Wednesday, April 11, 2012

Australian hybrid. History of the Chevrolet El Camino

It’s a car! It’s a truck! No—it’s an El Camino! Chevrolet’s light duty hauler is one of the most versatile machines out there. From hauling hay to heading to church, the El Camino is one of the best examples of sport plus utility ever to grace America’s highways.

The idea for the El Camino isn’t exactly American, though. Long before this concept had legs in the U.S., Australia had fully embraced the car/truck concept. Known down-under as the “Ute,” these hybrid Fords and Chevrolets were rolling through the Outback as far back as the 1930s. Even today, long after the El Camino’s exit from the American market, Utes are still a popular mode of transportation in Australia.

Ford made the first move, introducing the Ranchero in 1957. Chevrolet countered with the first El Camino in 1959. And while neither sold in overwhelming numbers, they did find a following on ranches and in oil field work. People that wanted the comfort and style of a car paired with the capabilities of a light-duty truck swore by these new vehicles.

Based on a full-sized Chevrolet wagon platform, the first generation El Camino only lasted two years. They were pretty cars—maybe too pretty for truck work. Interiors were relatively sparse, but they were fairly glittery on the outside, decked out with the up-level Bel Air-style trim.

What really may have done the first El Camino in was competition from Ford. The Ranchero went from being a trucked-up full-sized Fairlane to a smaller Falcon-based model in 1960, and the new wore off the El Camino in a hurry. No 1961 model was produced.

In fact, the El Camino wouldn’t return again until 1964. This time, it was based on the intermediate Chevelle platform, and like the Ranchero, this downsizing proved to be popular. The El Camino followed all of the styling changes and improvements enjoyed by the Chevelle. You could buy a bare-bones version, complete with an inline six, to a high-horsepower SS. By 1966, you could even get a 396-c.i. big block in your El Camino. Suddenly, the El Camino didn’t just haul … it hauled!

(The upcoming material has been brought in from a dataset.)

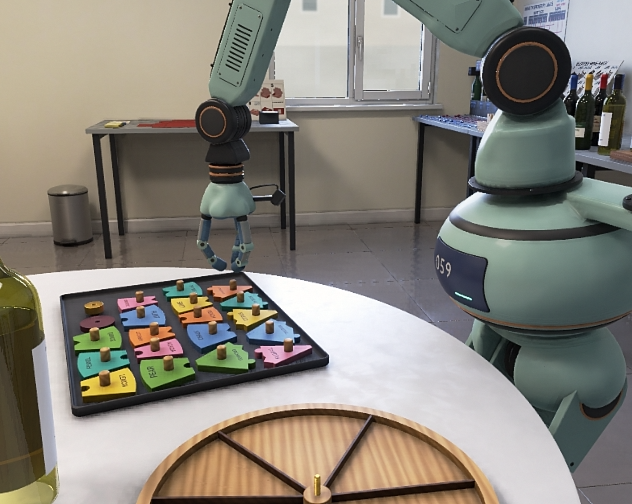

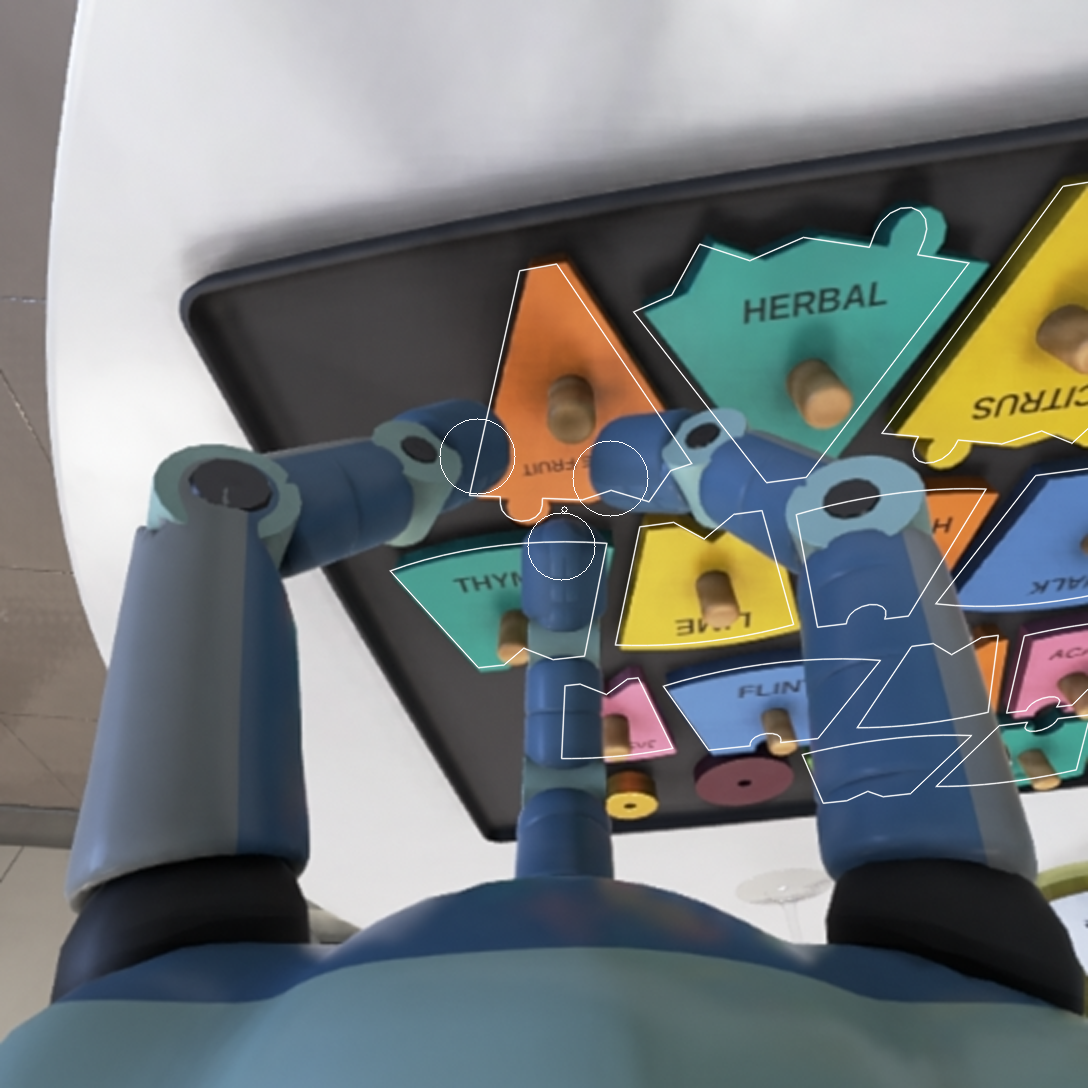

1968 introduced big changes for the Chevelle, and once again, the El Camino came along for the ride. The new El Camino was a little bigger than the one it replaced, but nowhere near the size of the original ’59-’60 version.

The late 1960s was the heart of the muscle car era, and the El Camino was not immune. By 1970, you could order an El Camino SS with a 454-c.i., 450-hp LS6 big block. This wasn’t just a utility vehicle to help you out around the ranch anymore. An El Camino equipped like this was one bad mamma-jamma.

GMC got in on the act in 1971, adding an identical model to their lineup known as the Sprint. That kind of “badge-engineering” wasn’t as ridiculous as you might think, though. In small towns and rural areas, there may have only been a GMC distributor. Sometimes, a dealership may have carried a car-only line, line say Buick, and the GMC truck line. There were often sound business reasons to offer re-badged Chevrolets as GMC’s.

The next generation of El Camino ran from 1973 to 1977. And they proved to be everything good and bad about the 1970s. On the positive side, they were sweet-riding highway cruisers. They had bulletproof drivetrains. They were safer, stronger, and came in a variety of trim levels to meet every taste.

Of course, horsepower was choked to death by the end of the decade. They were prone to rust. They had all the quality control issues that people hated about cars from that era. All cars were a bit of a tradeoff back then, but the El Camino was more popular than ever.

In 1978, virtually everything General Motors introduced was downsized, and the Malibu/El Camino was no exception. Sure, they had teeny V6’s, wheezy 305 V8’s, and God-awful diesels, but their smaller size was a plus. Engines and styling cues changed throughout the El Camino’s remaining life, but there was never any significant effort put into the U.S. Ute. The El Camino very quietly disappeared from the Chevrolet order guide after the 1987 model year, and hasn’t been back since.

Will the El Camino ever return? Hard to say. The Chevrolet SSR was kind of a car/truck thing, but it was expensive, and never really caught on. They had announced that they were going to start building the Pontiac G8 ST, which was the G8-based Ute that was already being sold in Australia. Of course, Pontiac went away, and that idea was stillborn. The seeds are out there, though, so I guess you never know.

In the meantime, we can enjoy the El Camino for what it was. The slideshow below contains more than 140 pictures of El Caminos that I took at various car shows and events over the last couple of years. They are obviously still adored by enthusiasts, and are a nice change of pace from all the ’57 Chevys, Mustangs, and Corvettes that you usually see at the local car cruise. There’s even a ’52 Chevy Australian Ute and a custom-made ’58 El Camino-type thing. Check ‘em out.


  1. Thanx. Have always liked El Caminos, but never owned one. May hafta rectify that situation here directly...
    The early [59 and 60] El Caminos were very popular with another microcosmic segment of the population - rodeo contestants. The ElCamino with the torquey 348 and a Powerglide were highly favoured amongst riders and ropers - the comfort of a car plus the ability to tow a horse trailer and an open bed for saddles, feed, or whatever.

  2. C,
    The folks with the '52 "ute" has been to the
    "Basehor Boys" cruise a couple of times... N E A R !!


    1. "Basehor Boys" cruise a couple of times... N E A R !!

      ,,,,,,,,,,,should read N E A T ! I'm going to bed !

  3. I always loved the El Camino, even when I didn't know what it was called. I saw it in a surfer movie when I was a kid and thought, "I Love That!"